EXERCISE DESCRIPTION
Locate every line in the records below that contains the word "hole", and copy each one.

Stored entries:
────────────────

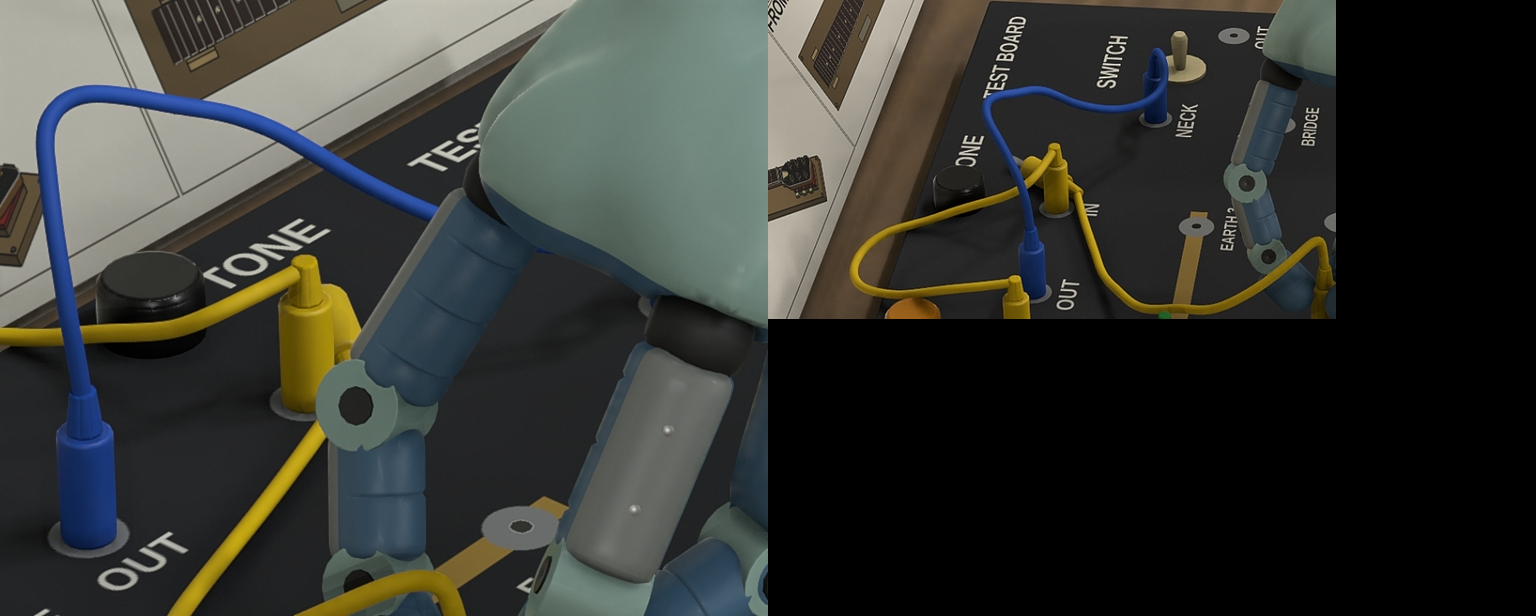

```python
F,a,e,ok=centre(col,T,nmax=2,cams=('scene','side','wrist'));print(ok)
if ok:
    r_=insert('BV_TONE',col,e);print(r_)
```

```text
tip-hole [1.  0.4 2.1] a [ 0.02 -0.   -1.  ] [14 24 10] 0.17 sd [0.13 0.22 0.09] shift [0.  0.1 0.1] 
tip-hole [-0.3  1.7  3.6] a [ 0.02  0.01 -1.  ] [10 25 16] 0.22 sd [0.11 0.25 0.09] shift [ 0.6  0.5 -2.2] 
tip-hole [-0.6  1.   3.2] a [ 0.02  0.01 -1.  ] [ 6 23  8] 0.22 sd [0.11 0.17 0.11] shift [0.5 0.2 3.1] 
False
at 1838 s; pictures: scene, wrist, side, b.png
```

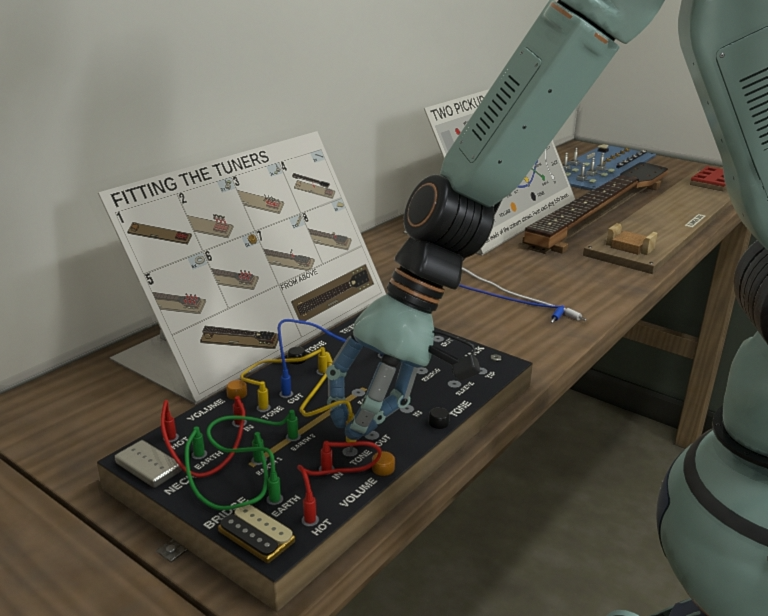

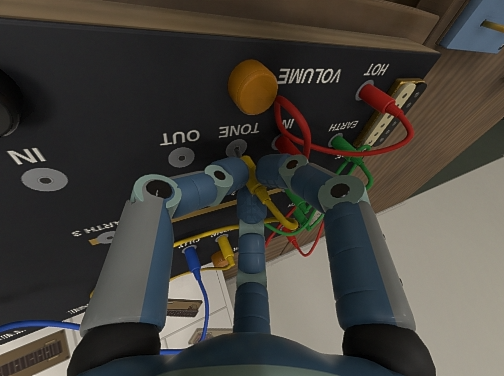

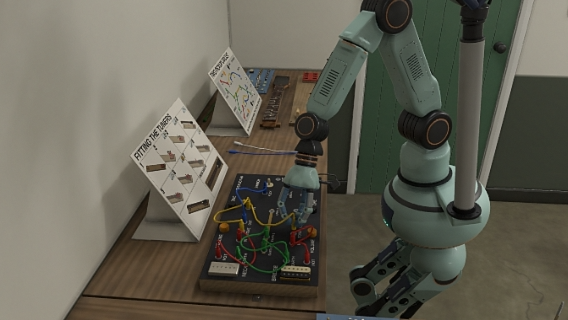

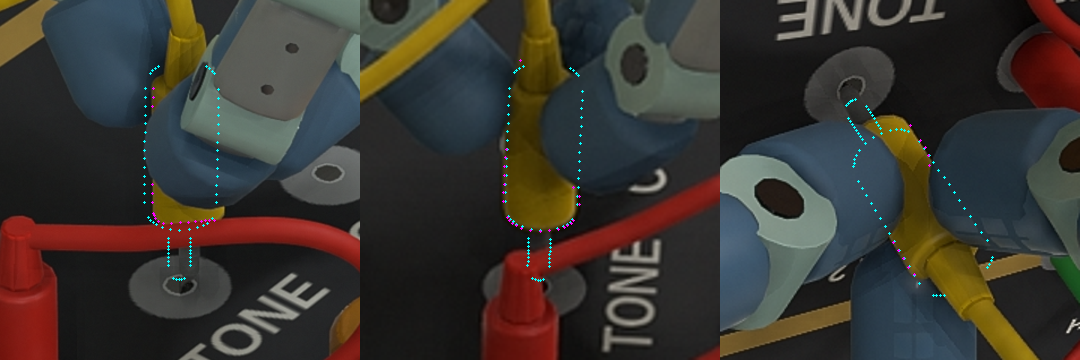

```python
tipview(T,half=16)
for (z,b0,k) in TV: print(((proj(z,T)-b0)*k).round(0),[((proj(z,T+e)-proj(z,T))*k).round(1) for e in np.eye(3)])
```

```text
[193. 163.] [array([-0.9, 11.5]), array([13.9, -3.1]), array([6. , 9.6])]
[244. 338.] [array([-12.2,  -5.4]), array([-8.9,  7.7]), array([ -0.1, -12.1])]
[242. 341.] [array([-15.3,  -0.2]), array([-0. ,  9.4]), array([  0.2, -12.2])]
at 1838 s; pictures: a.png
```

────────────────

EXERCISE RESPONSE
tip-hole [1.  0.4 2.1] a [ 0.02 -0.   -1.  ] [14 24 10] 0.17 sd [0.13 0.22 0.09] shift [0.  0.1 0.1] 
tip-hole [-0.3  1.7  3.6] a [ 0.02  0.01 -1.  ] [10 25 16] 0.22 sd [0.11 0.25 0.09] shift [ 0.6  0.5 -2.2] 
tip-hole [-0.6  1.   3.2] a [ 0.02  0.01 -1.  ] [ 6 23  8] 0.22 sd [0.11 0.17 0.11] shift [0.5 0.2 3.1] 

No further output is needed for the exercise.